51. A method of providing an anti-tumor immunity in a subject comprising administering to the subject an effective amount of the engineered γδ T cell of any one of claims 1 to 48 or the pharmaceutical composition of claim 49 or 50.

52. A method of treating cancer in a subject, the method comprising administering to the subject an effective amount of the engineered γδ T cell of claims 1 to 48 or the pharmaceutical composition of claim 49 or 50, wherein the engineered γδ T cells treat the cancer.

53. A method of delaying or preventing metastasis or recurrence of a cancer in a subject, the method comprising administering to the subject an effective amount of the engineered γδ T cell of claims 1 to 48 or the pharmaceutical composition of claim 49 or 50, wherein the engineered γδ T cells delay or prevent metastasis or recurrence of the cancer.

54. A method of making a chimeric antigen receptor γδ T cell armored with IL-18, which comprises introducing into a γδ T cell:

(i) a first nucleic acid, which comprises a first nucleic acid sequence that encodes a chimeric antigen receptor (CAR) comprising an extracellular antigen recognition domain that is selective for a target, a transmembrane domain, and an intracellular signaling domain, and/or

a first nucleic acid, which comprises a first nucleic acid sequence that encodes a T cell receptor (TCR) or antigen recognition domain fused to the CD3 chain of a TCR complex, where the TCR complex comprising (a) a TCR chain selected from, a gamma chain and a delta chain of a T cell receptor, (b) an epsilon chain, a delta chain, and/or a gamma chain of CD3, or (c) a zeta chain of CD3; and

(ii) a second nucleic acid, which comprises a second nucleic acid sequence that encodes an exogenous cytokine IL-18 or a functional variant thereof, or a chimeric cytokine receptor comprising the endodomain of the IL-18 receptor (IL-18R).
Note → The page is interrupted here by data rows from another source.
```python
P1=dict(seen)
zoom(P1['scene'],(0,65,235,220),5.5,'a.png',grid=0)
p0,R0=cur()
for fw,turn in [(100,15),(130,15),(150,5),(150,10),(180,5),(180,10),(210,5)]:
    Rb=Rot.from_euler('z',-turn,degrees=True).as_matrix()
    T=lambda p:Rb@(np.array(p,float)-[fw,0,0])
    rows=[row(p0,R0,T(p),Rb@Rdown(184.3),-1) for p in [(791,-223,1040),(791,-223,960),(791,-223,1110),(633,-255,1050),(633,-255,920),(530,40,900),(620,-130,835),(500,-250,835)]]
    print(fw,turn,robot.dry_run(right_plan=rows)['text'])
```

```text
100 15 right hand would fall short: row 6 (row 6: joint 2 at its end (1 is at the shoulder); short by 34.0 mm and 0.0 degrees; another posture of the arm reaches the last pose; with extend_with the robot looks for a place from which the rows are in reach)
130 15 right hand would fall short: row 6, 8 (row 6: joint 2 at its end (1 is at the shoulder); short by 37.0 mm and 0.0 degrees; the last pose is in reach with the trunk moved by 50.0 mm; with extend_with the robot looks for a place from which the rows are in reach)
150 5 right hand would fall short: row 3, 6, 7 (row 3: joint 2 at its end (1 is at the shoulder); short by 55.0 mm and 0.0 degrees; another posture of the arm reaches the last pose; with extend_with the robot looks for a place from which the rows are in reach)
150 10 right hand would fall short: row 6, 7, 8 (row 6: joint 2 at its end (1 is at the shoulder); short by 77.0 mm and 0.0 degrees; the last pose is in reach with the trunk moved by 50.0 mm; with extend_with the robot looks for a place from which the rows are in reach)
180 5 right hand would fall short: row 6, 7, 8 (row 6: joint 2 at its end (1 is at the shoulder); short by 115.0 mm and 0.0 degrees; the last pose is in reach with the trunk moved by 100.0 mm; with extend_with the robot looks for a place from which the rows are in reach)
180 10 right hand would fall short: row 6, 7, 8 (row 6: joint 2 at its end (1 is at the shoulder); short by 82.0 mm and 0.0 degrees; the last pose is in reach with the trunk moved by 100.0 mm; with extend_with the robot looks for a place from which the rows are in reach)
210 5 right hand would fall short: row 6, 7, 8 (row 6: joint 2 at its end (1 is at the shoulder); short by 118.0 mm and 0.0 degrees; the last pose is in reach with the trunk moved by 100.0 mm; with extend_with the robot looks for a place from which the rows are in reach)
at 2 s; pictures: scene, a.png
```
55. A kit for making a chimeric antigen receptor γδ T cell armored with IL-18, which comprises:

(a) a container comprising (1) (i) a first nucleic acid, which comprises a first nucleic acid sequence that encodes a chimeric antigen receptor (CAR) comprising an extracellular antigen recognition domain that is selective for a target, a transmembrane domain, and an intracellular signaling domain, and/or a first nucleic acid, which comprises a first nucleic acid sequence that encodes a T cell receptor (TCR) or antigen recognition domain fused to the CD3 chain of a TCR complex, where the TCR complex comprising (a) a TCR chain selected from a gamma chain and a delta chain of a T cell receptor, (b) an epsilon chain, a delta chain, and/or a gamma chain of CD3, or (c) a zeta chain of CD3; and (ii) a second nucleic acid, which comprises a nucleic acid sequence that encodes an exogenous cytokine IL-18 or a functional variant thereof, or a chimeric cytokine receptor comprising the endodomain of the IL-18 receptor (IL-18R); or (2) a vector comprising the first and second nucleic acids;

(b) a container comprising γδ T cells; and

(c) instructions for using the kit.

56. Use of the engineered γδ T cell of claims 1 to 48 or the pharmaceutical composition of claim 49 or 50, to treat a cancer or an infectious disease in a subject.